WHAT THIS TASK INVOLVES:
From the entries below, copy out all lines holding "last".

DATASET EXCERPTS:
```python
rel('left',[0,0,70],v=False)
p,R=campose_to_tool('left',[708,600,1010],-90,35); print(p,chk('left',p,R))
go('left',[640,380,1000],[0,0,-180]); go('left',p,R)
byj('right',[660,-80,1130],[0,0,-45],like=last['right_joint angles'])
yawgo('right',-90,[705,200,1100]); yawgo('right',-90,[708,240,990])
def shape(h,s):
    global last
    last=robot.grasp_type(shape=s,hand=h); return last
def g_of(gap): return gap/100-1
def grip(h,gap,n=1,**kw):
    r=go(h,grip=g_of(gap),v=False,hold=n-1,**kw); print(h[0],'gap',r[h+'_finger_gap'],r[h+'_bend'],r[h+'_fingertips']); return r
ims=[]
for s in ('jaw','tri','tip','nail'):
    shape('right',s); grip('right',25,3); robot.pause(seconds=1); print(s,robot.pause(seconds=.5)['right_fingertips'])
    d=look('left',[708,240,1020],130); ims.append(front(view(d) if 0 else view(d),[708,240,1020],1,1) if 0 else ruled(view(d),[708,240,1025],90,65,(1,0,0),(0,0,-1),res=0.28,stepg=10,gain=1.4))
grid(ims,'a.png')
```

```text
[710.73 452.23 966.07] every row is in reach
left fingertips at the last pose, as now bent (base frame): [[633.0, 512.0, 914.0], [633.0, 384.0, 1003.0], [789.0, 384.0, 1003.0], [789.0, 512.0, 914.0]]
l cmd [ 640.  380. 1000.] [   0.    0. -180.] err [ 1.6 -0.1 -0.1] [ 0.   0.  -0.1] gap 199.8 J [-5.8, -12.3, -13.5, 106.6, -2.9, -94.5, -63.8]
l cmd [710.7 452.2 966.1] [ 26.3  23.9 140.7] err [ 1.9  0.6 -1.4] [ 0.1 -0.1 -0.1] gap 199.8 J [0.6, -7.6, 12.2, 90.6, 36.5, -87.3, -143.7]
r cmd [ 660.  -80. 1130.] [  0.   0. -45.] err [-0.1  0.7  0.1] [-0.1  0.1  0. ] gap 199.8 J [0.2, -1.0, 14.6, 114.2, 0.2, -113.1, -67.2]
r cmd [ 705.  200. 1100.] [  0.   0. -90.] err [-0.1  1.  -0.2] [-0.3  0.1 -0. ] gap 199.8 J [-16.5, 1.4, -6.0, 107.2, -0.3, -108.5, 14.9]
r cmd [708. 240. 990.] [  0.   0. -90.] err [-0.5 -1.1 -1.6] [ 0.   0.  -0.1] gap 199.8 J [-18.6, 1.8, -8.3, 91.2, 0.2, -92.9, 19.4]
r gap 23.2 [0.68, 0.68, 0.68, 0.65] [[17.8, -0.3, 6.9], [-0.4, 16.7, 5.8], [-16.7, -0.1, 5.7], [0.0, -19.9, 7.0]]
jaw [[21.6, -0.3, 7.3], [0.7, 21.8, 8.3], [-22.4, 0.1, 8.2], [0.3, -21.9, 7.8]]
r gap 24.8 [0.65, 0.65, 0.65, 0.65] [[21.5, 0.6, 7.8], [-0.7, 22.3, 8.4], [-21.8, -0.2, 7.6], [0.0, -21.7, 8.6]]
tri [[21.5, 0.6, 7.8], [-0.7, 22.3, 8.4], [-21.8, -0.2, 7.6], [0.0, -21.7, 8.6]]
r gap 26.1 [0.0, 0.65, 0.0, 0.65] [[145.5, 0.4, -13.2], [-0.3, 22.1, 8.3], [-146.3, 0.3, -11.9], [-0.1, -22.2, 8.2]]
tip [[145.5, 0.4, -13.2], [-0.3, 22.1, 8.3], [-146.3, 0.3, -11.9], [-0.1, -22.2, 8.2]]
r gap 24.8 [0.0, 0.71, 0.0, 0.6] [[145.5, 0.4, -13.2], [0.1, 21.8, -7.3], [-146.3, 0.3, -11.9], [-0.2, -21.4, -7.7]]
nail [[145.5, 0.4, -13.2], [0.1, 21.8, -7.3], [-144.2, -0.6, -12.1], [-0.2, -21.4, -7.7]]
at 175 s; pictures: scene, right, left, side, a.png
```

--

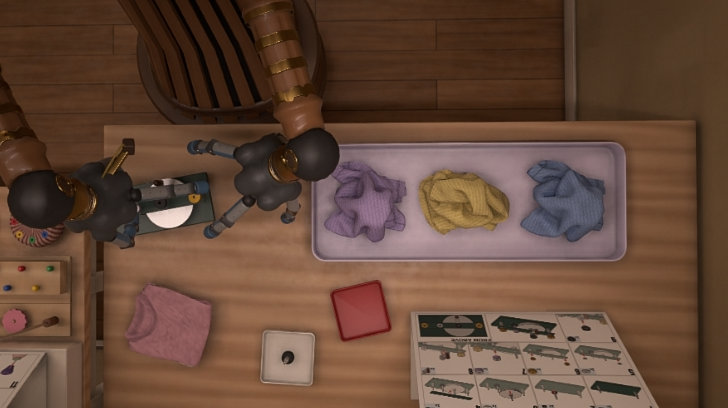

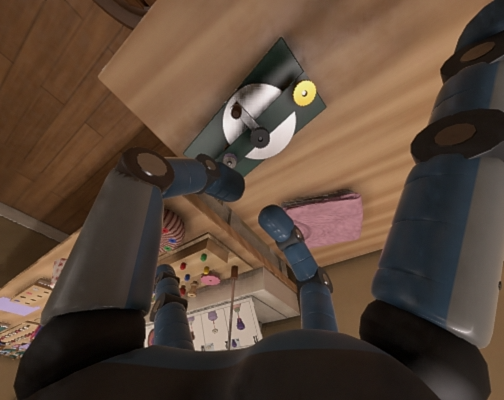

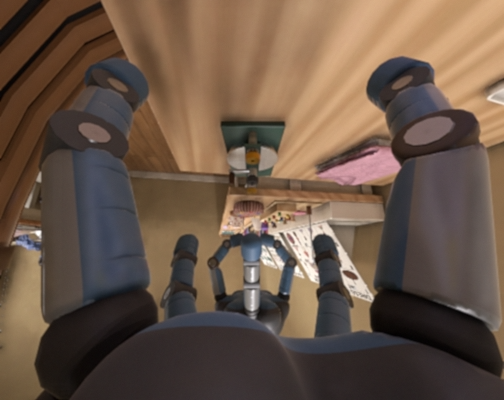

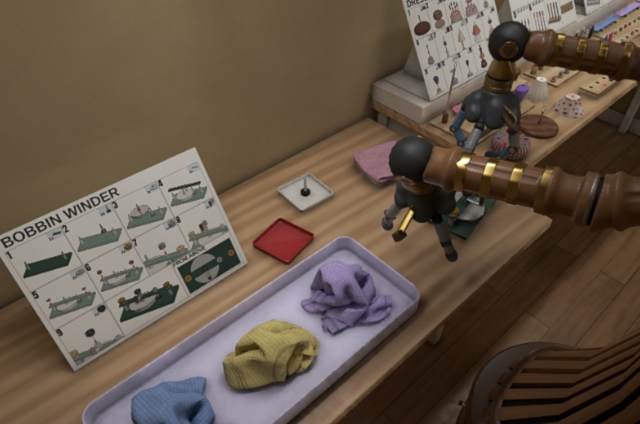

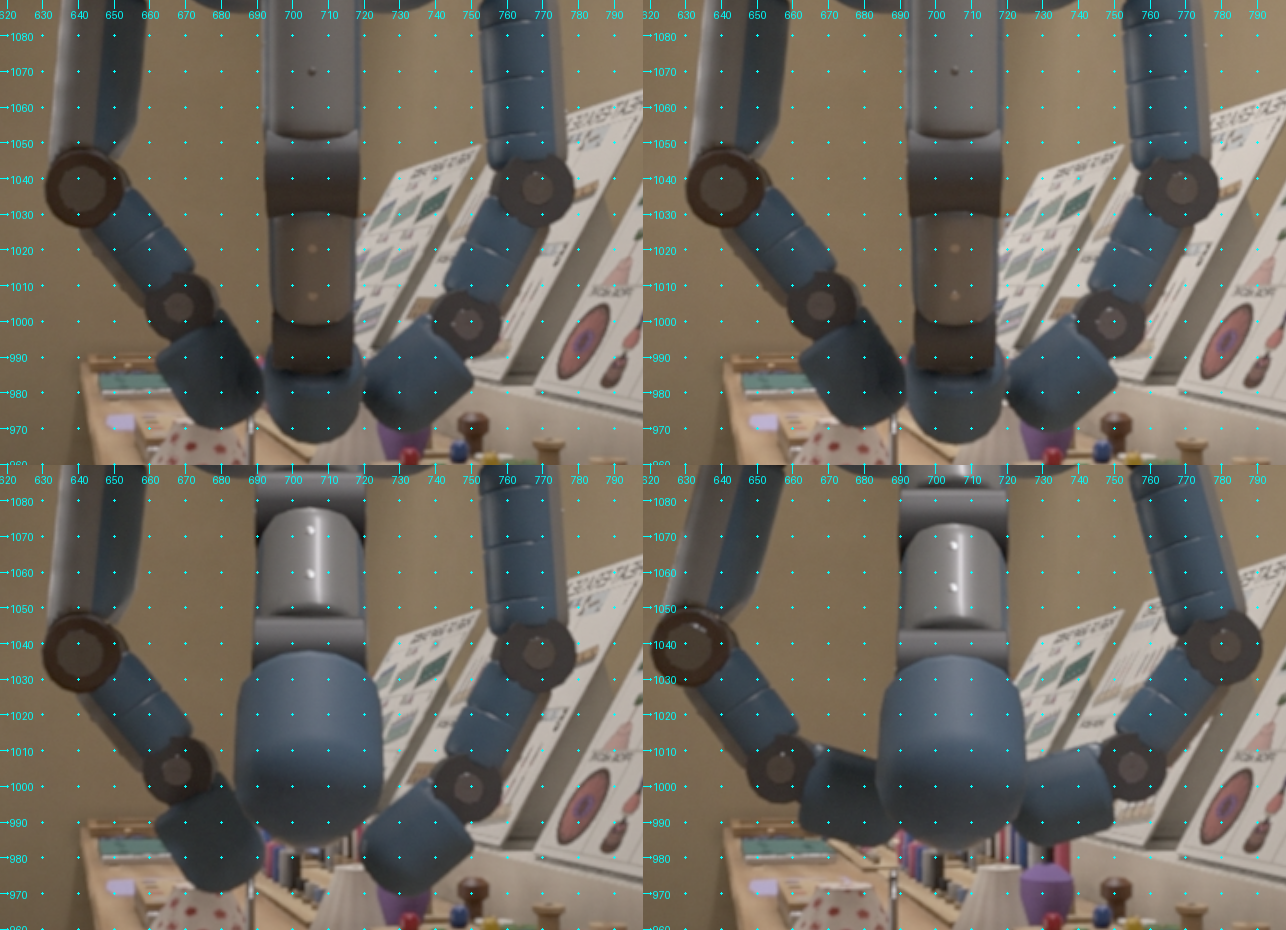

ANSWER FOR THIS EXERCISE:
byj('right',[660,-80,1130],[0,0,-45],like=last['right_joint angles'])
    global last
    last=robot.grasp_type(shape=s,hand=h); return last
left fingertips at the last pose, as now bent (base frame): [[633.0, 512.0, 914.0], [633.0, 384.0, 1003.0], [789.0, 384.0, 1003.0], [789.0, 512.0, 914.0]]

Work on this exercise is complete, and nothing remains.